What Charlie Pierce said

The culpability here goes far beyond three low-level employees. [..]

Anybody who thinks that rousting three low-level employees is going to tamp down the public outrage, or that it represents the limits of criminal liability in this disaster, is drinking something a great deal harder than the water in Flint.

On the streets of Flint, the current state government forfeited any credibility on this issue the moment the results of the first lead testing were released, and the state government’s neglect and duplicity has poisoned the well—sorry—at any and all levels of local government. I believe that Judge Collier-Nix probably is acting in good faith. But this is not enough at all. Unless it is made very clear to the people of Flint that these charges are merely the first in a series, and that the investigation will go everywhere it can possibly lead, her decision today will not matter a damn where it should matter most. It is a very weak beginning, but, if it is a beginning, that may be the most we can expect.

But we don’t live in Flint, most of us. Those people have a right to expect so very much more.

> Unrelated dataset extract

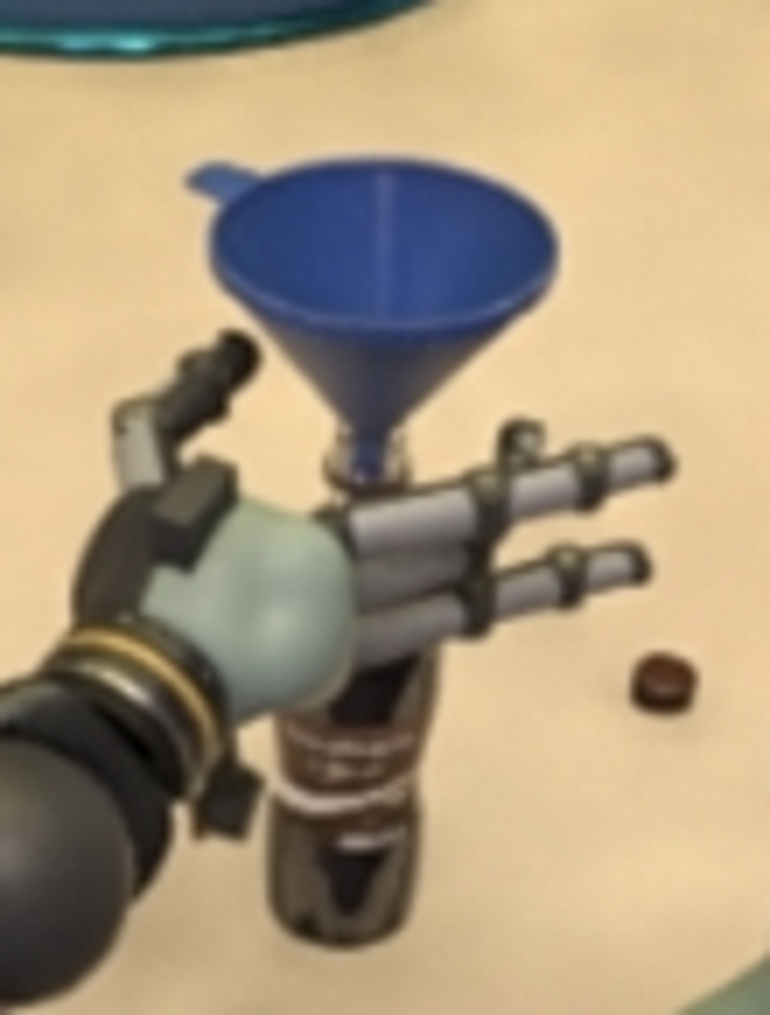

The lead contamination of our water supply and environment goes far beyond Flint. It’s a national problem. What Jon Oliver and the Muppets said.

“Lead — the most dangerous thing in Led Zeppelin’s name, and I will remind you the other thing was zeppelin,” Oliver said to laughs. “We’ve heard a lot about lead in the last year due to the horrific events in Flint, Michigan. Flint has become a city whose very name evokes disaster, like Benghazi or Waco or Smurf Village.”